Речан смотрел сбоку на его мясистое лицо, темное, балканское, на его короткие черные кудрявые волосы, уже поредевшие от испарений крови и постоянного контакта с мясом, на преждевременную проседь, по всей вероятности, от пьянства.
— Меня признали годным с третьего раза — сердце, мол, слабовато. А потом я воевал в Восстание. — Речан заметил, как напряженно слушает его Волент, поэтому продолжал медленнее: — В общем… я пошел со всеми, было объявление, мы и пошли, даже такие, которым не надо было… Вниз, в Быстрицу, и на телегах, и пешком — кто как. Да. Потом, когда нас вытеснили, немцы примчались к нам в деревню, где я жил примаком, все у нас пожгли, жена с дочерью убежали, в чем были, мы остались голые, босые, все до нитки потеряли, оттого-то я и здесь, а то разве позарился бы на чужое, мне ведь было на что жить. Не стану говорить, что вот такое, — он показал на бойню, но головы не повернул и все смотрел вниз перед собой, — но у меня было свое, с чего мы жили. Дочь моя только что с ума не сошла, сна лишилась, с женой тоже что-то неладное, со мной, примечаю, тоже. Понимаете, — он выпрямился и облокотился на спинку, чтобы лучше выдохнуть, — я ведь не знал, что там творится, я, дурак, спустился вниз. Пошел — сам, мол, явлюсь, у меня и листовка была, которую с самолетов сбрасывали, чтобы, дескать, спускались, и повязка на руке… — он дотронулся до своего левого плеча — думал, поймают меня, а я им — иду, мол, сам, по своей воле, как приказал наш президент. Ну, меня и схватили. — Он вздохнул. Ненадолго смолк, потому что спохватился, с чего это вдруг так исповедуется. — Я не люблю вспоминать про это, рассказываю лишь потому, что явился к вам не просто так, за легкой поживой.

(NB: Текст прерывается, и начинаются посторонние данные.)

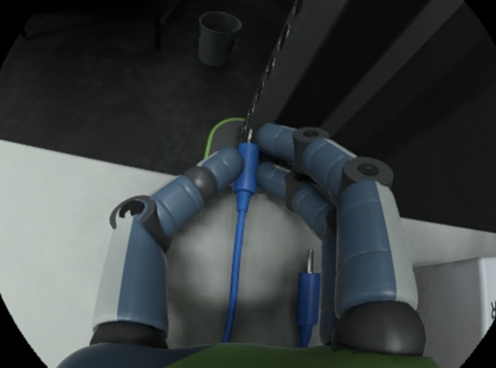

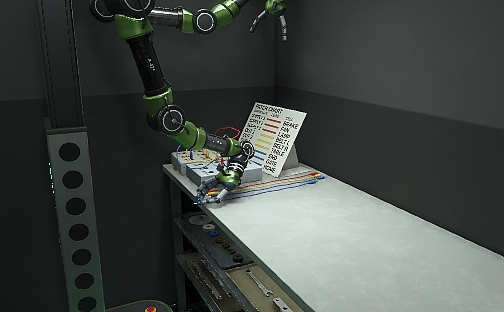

Я говорил им, что иду вниз, иду сам, по своей воле, но они меня в быстрицкой школе три дня лупцевали резиновыми шлангами по почкам. Думал, конец, не видать мне больше семьи… Они как с цепи сорвались! Потом монашка, которая еду нам носила, шепнула мне, чтобы я, мол, не отчаивался… «Не отчаивайтесь, пан Речан, папаша за вас хлопочут». Так оно и было. У отца везде знакомства, они бывали на бойнях в Америке и в Германии, со всеми договориться могли, всё умели через торговлю устроить, дома тоже уваженьем пользовались… Я у них старший. Они меня вызволили, дай им, Господи, вечный покой, потому как они, бедные, сразу потом умерли. Наговорили им, что я, дескать, не понимал, на что иду, и всегда-то был с придурью, сунули хорошую взятку и обещали, что дома меня так обработают, что я еще в ополчение запишусь. Представьте себе, прихожу домой… Упаси вас Господь от такого! Дома нет — один фундамент. Ну-у-у… потом я таскал партизанам харч, вот теперь мне это и отдали.
7
Первая республика — Чехословацкая республика в период с 1918 по 1938 гг. (до принятия мюнхенского диктата).